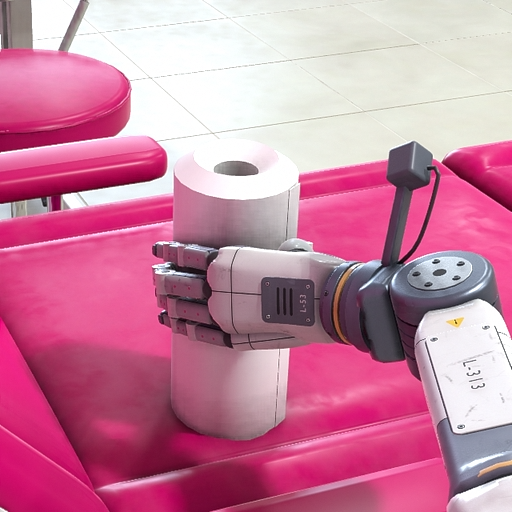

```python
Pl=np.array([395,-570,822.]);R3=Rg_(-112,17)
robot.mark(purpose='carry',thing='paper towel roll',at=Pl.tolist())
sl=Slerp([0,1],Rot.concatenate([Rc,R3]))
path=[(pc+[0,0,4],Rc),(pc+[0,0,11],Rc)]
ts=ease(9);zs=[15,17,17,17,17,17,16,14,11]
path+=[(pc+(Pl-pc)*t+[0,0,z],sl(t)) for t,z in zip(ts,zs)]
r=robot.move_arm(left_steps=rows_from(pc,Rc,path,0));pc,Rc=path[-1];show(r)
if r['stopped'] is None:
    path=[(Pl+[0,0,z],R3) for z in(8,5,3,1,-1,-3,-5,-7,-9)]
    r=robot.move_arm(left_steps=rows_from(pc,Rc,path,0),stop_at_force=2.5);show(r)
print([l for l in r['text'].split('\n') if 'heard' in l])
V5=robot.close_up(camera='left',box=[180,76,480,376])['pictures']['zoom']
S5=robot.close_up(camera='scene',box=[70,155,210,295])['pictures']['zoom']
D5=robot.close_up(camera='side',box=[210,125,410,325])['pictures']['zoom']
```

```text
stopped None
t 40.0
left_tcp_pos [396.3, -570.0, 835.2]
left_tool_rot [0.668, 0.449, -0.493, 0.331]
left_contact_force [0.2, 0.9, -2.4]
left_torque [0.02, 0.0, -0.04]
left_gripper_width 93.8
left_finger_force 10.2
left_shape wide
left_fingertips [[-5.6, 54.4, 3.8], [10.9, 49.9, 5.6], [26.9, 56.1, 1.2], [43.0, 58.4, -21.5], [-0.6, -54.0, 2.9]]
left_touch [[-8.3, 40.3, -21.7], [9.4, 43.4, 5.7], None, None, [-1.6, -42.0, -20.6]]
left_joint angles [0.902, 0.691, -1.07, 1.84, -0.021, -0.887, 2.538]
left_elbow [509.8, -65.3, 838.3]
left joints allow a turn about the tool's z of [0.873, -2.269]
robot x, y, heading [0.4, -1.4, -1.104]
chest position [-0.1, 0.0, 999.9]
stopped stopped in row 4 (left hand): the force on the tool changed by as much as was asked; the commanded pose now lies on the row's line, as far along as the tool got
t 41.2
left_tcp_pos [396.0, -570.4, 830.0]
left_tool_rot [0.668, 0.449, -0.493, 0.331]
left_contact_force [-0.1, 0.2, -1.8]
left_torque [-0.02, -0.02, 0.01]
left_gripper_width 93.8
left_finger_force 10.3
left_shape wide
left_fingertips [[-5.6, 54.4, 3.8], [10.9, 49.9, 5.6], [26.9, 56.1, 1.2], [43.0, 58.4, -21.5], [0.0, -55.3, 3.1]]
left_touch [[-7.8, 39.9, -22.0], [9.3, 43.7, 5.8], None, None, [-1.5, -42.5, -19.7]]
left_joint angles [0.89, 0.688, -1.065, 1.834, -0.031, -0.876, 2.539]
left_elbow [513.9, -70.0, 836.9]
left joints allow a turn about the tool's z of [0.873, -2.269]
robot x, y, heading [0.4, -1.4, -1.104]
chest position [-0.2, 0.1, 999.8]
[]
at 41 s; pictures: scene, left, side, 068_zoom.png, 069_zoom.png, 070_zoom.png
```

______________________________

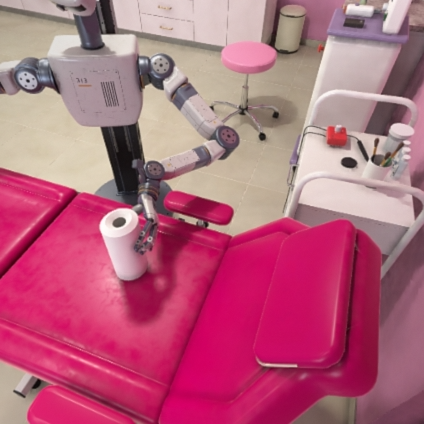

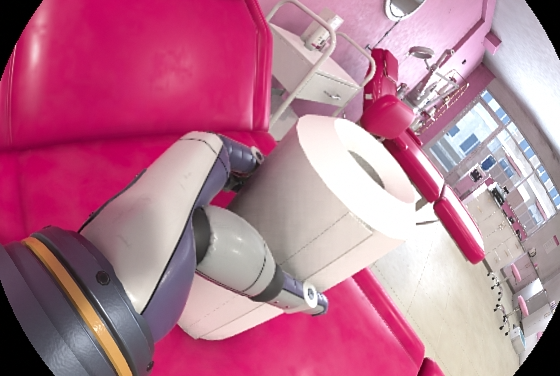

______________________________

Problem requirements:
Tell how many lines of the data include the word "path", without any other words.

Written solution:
5